Look at it this way, If one can learn about relativity from wikipedia without a dozen 'prerequisites; why can't you teach it to people without a dozen prerequistites and IF we can teach it this way, Why define this imaginery list of prerequisites (especially on the often visited schools and portals)? it clutters things up.
IMHO of course.--Jolie 18:21, 5 November 2008 (UTC)
- I suppose we should do a better job of making clear the history of Wikiversity. Much of the structure of Wikiversity was created by people who imagined Wikiversity as some kind of online university. The Wikimedia Foundation explicitly rejected that idea, but there will always be people coming to Wikiversity who still think along the lines of: have classes, have certified teachers, get accreditation, give grades, etc. --JWSchmidt 20:02, 5 November 2008 (UTC)
- Yes, much of that structure is a holdover from the early formulation of wv. Even the name sounds like Wiki-University and tends to give the impression that the main focus is advanced material. I agree that the astronomy related topic and school pages need reworking. Anyone taking a glance at the list at Topic:Astronomy would likely think we were limiting the scope of the subject to a program of in depth courses. I have tried in the past to make changes to those pages, but they were slowly undone over time. I suspect that the listings have probably turned away some folks that were interested in more introductory material. One of my first impressions after visiting wv was that the course listings "preimposes a structure for the future growth of what will be covered rather than just letting it happen naturaly." I still tend to feel that way. My philosophy has been that the school, topic and other organizing pages should be created when there are a number of people who have a need to collaborate on a group of pages about a subject. I've been watching the school and topic pages for a long time, and I've seen a number of people make suggestions and I've offered to help with reworking the pages. Few have stayed around to do that, and even fewer have ventured into creating mainspace pages. So I have tended to ignore the organizing pages as not really worth my time until there is more activity to sustain the effort. Personally, I prefer a more bottom up approach of working on mainspace content first, and then creating organizing pages when there is enough material where editors find a need to collaborate. --mikeu talk 20:26, 5 November 2008 (UTC)
- Interesting Perspective.

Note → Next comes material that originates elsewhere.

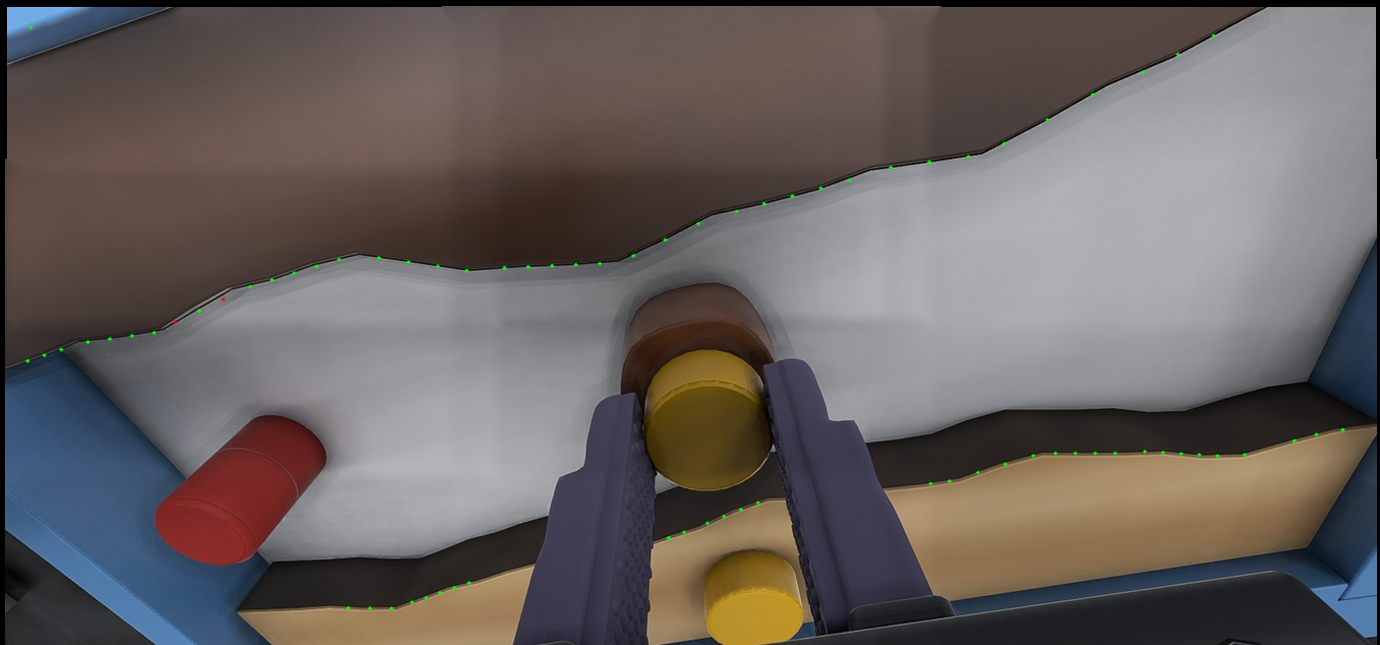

I have always thought of them as a Learning Projects instead of courses. The mentality behind that is, I as a degree student somewhere in the world can come here and look/start a learning project even about a real life course. As the project matures it can then be seen as a course to those who catch it at a later stage. This way there is absolutely nothing stoping me from using my lecture notes to create a learning resource. Hoping that some one is learning or teaching the same thing, then we can collaborate. Atleast that is what we generally expect to be the natural course of events. As to whether it happens, that is a nother matter all together. People tend to be shy of editing a well structured learning project ( out of low self esteem maybe? ). I preffer to think that we are all learners in here ;-).--Thuvack | talk | Blog 13:49, 7 November 2008 (UTC)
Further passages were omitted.